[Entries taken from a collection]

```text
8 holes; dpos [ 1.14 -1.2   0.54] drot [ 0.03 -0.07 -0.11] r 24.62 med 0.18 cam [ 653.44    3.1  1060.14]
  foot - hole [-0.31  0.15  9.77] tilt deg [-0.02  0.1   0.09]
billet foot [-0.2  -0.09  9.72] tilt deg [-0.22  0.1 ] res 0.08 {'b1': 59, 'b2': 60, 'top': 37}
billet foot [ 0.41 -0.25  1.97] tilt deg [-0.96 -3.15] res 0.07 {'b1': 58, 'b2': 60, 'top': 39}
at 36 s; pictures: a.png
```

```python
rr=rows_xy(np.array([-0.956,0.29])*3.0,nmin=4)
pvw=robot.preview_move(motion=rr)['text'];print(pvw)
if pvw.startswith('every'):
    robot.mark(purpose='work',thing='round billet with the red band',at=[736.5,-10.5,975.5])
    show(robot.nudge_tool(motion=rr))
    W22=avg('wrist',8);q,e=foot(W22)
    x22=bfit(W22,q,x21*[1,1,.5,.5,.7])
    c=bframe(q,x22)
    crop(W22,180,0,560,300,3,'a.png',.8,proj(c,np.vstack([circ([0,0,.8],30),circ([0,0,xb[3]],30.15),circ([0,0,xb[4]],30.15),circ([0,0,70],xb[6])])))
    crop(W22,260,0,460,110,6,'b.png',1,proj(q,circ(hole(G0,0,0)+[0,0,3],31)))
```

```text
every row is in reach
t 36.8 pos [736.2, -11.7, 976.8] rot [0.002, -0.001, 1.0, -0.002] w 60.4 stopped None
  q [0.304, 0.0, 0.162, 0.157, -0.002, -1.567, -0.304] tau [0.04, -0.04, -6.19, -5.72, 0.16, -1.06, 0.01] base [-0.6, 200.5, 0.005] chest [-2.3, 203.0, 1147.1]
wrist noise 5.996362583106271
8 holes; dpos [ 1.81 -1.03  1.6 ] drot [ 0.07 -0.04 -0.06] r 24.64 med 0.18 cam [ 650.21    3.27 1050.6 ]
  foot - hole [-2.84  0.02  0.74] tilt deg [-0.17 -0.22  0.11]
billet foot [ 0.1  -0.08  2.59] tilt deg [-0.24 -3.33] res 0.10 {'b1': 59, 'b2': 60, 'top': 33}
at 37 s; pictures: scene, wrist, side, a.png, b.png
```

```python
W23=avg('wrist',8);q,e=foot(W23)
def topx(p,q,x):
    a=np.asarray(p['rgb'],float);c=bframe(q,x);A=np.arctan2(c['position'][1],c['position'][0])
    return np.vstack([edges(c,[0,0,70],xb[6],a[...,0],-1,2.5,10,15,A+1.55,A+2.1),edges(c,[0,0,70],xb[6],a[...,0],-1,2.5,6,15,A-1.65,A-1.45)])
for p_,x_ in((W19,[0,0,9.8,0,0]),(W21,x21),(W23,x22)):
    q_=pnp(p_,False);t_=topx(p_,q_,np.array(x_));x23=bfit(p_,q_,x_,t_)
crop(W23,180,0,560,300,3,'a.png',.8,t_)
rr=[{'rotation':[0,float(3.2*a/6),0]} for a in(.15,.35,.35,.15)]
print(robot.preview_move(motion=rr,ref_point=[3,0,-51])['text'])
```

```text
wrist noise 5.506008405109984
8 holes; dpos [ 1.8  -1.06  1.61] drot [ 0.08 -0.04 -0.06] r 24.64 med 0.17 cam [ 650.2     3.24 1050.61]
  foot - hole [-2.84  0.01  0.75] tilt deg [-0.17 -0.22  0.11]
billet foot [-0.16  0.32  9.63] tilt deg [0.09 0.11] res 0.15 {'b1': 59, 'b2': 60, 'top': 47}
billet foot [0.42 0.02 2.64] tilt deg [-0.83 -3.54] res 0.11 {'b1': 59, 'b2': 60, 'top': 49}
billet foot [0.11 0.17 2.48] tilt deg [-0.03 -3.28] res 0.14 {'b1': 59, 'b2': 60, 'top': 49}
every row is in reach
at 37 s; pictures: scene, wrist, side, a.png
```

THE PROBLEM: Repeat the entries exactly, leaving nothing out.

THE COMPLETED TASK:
```text
8 holes; dpos [ 1.14 -1.2   0.54] drot [ 0.03 -0.07 -0.11] r 24.62 med 0.18 cam [ 653.44    3.1  1060.14]
  foot - hole [-0.31  0.15  9.77] tilt deg [-0.02  0.1   0.09]
billet foot [-0.2  -0.09  9.72] tilt deg [-0.22  0.1 ] res 0.08 {'b1': 59, 'b2': 60, 'top': 37}
billet foot [ 0.41 -0.25  1.97] tilt deg [-0.96 -3.15] res 0.07 {'b1': 58, 'b2': 60, 'top': 39}
at 36 s; pictures: a.png
```

```python
rr=rows_xy(np.array([-0.956,0.29])*3.0,nmin=4)
pvw=robot.preview_move(motion=rr)['text'];print(pvw)
if pvw.startswith('every'):
    robot.mark(purpose='work',thing='round billet with the red band',at=[736.5,-10.5,975.5])
    show(robot.nudge_tool(motion=rr))
    W22=avg('wrist',8);q,e=foot(W22)
    x22=bfit(W22,q,x21*[1,1,.5,.5,.7])
    c=bframe(q,x22)
    crop(W22,180,0,560,300,3,'a.png',.8,proj(c,np.vstack([circ([0,0,.8],30),circ([0,0,xb[3]],30.15),circ([0,0,xb[4]],30.15),circ([0,0,70],xb[6])])))
    crop(W22,260,0,460,110,6,'b.png',1,proj(q,circ(hole(G0,0,0)+[0,0,3],31)))
```

```text
every row is in reach
t 36.8 pos [736.2, -11.7, 976.8] rot [0.002, -0.001, 1.0, -0.002] w 60.4 stopped None
  q [0.304, 0.0, 0.162, 0.157, -0.002, -1.567, -0.304] tau [0.04, -0.04, -6.19, -5.72, 0.16, -1.06, 0.01] base [-0.6, 200.5, 0.005] chest [-2.3, 203.0, 1147.1]
wrist noise 5.996362583106271
8 holes; dpos [ 1.81 -1.03  1.6 ] drot [ 0.07 -0.04 -0.06] r 24.64 med 0.18 cam [ 650.21    3.27 1050.6 ]
  foot - hole [-2.84  0.02  0.74] tilt deg [-0.17 -0.22  0.11]
billet foot [ 0.1  -0.08  2.59] tilt deg [-0.24 -3.33] res 0.10 {'b1': 59, 'b2': 60, 'top': 33}
at 37 s; pictures: scene, wrist, side, a.png, b.png
```

```python
W23=avg('wrist',8);q,e=foot(W23)
def topx(p,q,x):
    a=np.asarray(p['rgb'],float);c=bframe(q,x);A=np.arctan2(c['position'][1],c['position'][0])
    return np.vstack([edges(c,[0,0,70],xb[6],a[...,0],-1,2.5,10,15,A+1.55,A+2.1),edges(c,[0,0,70],xb[6],a[...,0],-1,2.5,6,15,A-1.65,A-1.45)])
for p_,x_ in((W19,[0,0,9.8,0,0]),(W21,x21),(W23,x22)):
    q_=pnp(p_,False);t_=topx(p_,q_,np.array(x_));x23=bfit(p_,q_,x_,t_)
crop(W23,180,0,560,300,3,'a.png',.8,t_)
rr=[{'rotation':[0,float(3.2*a/6),0]} for a in(.15,.35,.35,.15)]
print(robot.preview_move(motion=rr,ref_point=[3,0,-51])['text'])
```

```text
wrist noise 5.506008405109984
8 holes; dpos [ 1.8  -1.06  1.61] drot [ 0.08 -0.04 -0.06] r 24.64 med 0.17 cam [ 650.2     3.24 1050.61]
  foot - hole [-2.84  0.01  0.75] tilt deg [-0.17 -0.22  0.11]
billet foot [-0.16  0.32  9.63] tilt deg [0.09 0.11] res 0.15 {'b1': 59, 'b2': 60, 'top': 47}
billet foot [0.42 0.02 2.64] tilt deg [-0.83 -3.54] res 0.11 {'b1': 59, 'b2': 60, 'top': 49}
billet foot [0.11 0.17 2.48] tilt deg [-0.03 -3.28] res 0.14 {'b1': 59, 'b2': 60, 'top': 49}
every row is in reach
at 37 s; pictures: scene, wrist, side, a.png
```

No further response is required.